Yea, they do drive around now and then in battered, tainted pickup trucks slapped with dollar store Americana on the bumper, in form of ‘pride’ stickers and ‘God Bless’ so and so’s; but not many take them and their shining bald heads and goat beards very seriously.

In these industrious immigrants there is a certain degree of aloofness. They are village-folks who traded their shovels and shack shops for a passport to the red, white, and blue.

They are resigned to the fact that they will ever be americans in a way most americans like to display themselves to fellow americans. Yet, in that resignation they discover a sense of humor: mixing in an insatiable curiosity with a non-condescending homespun amusement at the affectations and habits of weight conscious consumers.

There is something Irish, Italian, and Greek about them; though they understand little Italian, little Greek, and absolutely no Gaelic.

In my regular visits to this store, from their perspective however, I am an unabashed intrigue, and therefore an outsider.

Friendly as they already are, these people have a habit of eyeing me closely, examining my face, my garb, my speech, and most importantly my habits.

I intuited that they were guessing anywhere from 15%:85%, 25%:75%, 35%:65% if I could possibly have been conceived in the same part of the world as they were, and even then, of similar parentage. The lower percentage indicated a suspicion favoring affirmation, and the higher indicated a suspicion favoring negation.

So I broached them with a smile and a fluent snippet of a foreign tongue: Hindi Aata Haiy? (Do you speak Hindi?).

These folks seemed relieved, yet their curiosity seemed to increase by the umpteenth degree. They were just told that I too was an Indian of the Northern part, but they found that hard to believe provided my manners, customs, speech, affiliation, dress, and pace.

They could not taxonomize it to anything resembling American, and they had a very hard time finding anything Indian in it. They were confounded with my express affability, ruggedness, gestured subtleties, measured, distinct and therefore a strange accent, metrosexual/corporate whippersnapper preppiness, and an amalgam and menagerie of personal quirks.

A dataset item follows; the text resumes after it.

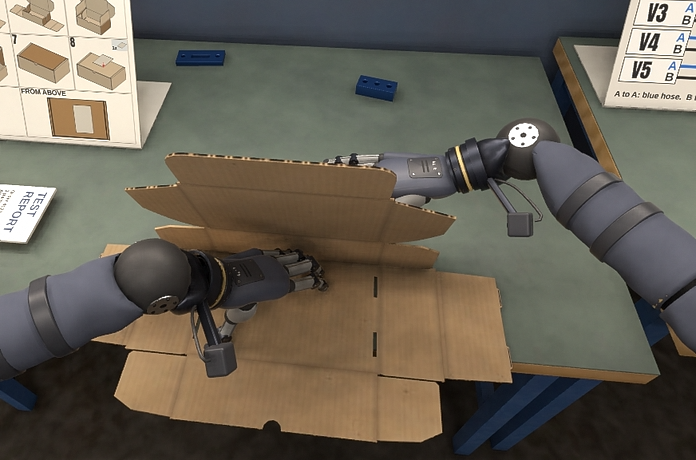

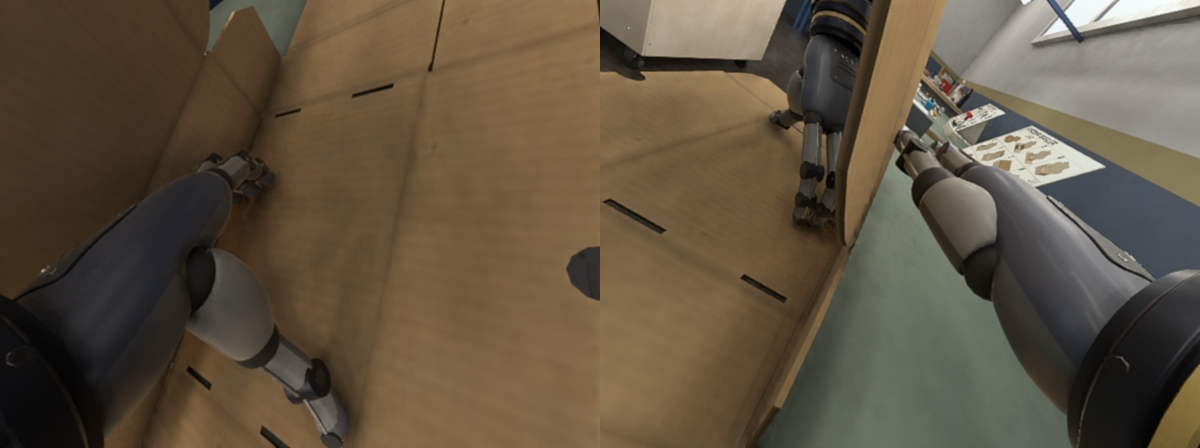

They almost took what may amount to ‘pride’ in me by extension. My North Indian birth and linguistic fluency certified some kind of a perceived kameradschaft , yet my hybrid Europoid/American tendencies and International tastes defined and fulfilled some kind of a yearning that they must have felt: a streamlined combination of the Orient and the Occident, where the modernity and unfettered energies of the Occident held the masthead, and the Orient cajoled, caressed, and coaxed a certain perennial wisdom comprising of ruggedness, viscerality, cosmicism, and indifference.

And while in the lull hours of that same day in the afternoon hours, engaged in ontological discussions with my sixty eight year old German-Yankee brother in the food court of the Voorhees Echelon mall; as I pick my teeth with a toothpick supplied by a rather maternal, and appreciative Aztec Mexican Subway Sandwich store owner on whose uniform the following title was embroidered: “Sandwich Artist”; I discern a certain dynamism, flair, ardency, and accouterment, vis a vis, a humanity, in the word “Globalization”.

Ah, mira querido doña, es buen tiempo acqui! Y, todos Gracias Señora por el ‘toothpick’! Usted eres muy simpatico.

Possibly bad grammar, but perfect accent: familiar enough to be thought of as an hispanoablante.

“Sweetie, your breath stinks! Go brush your teeth.”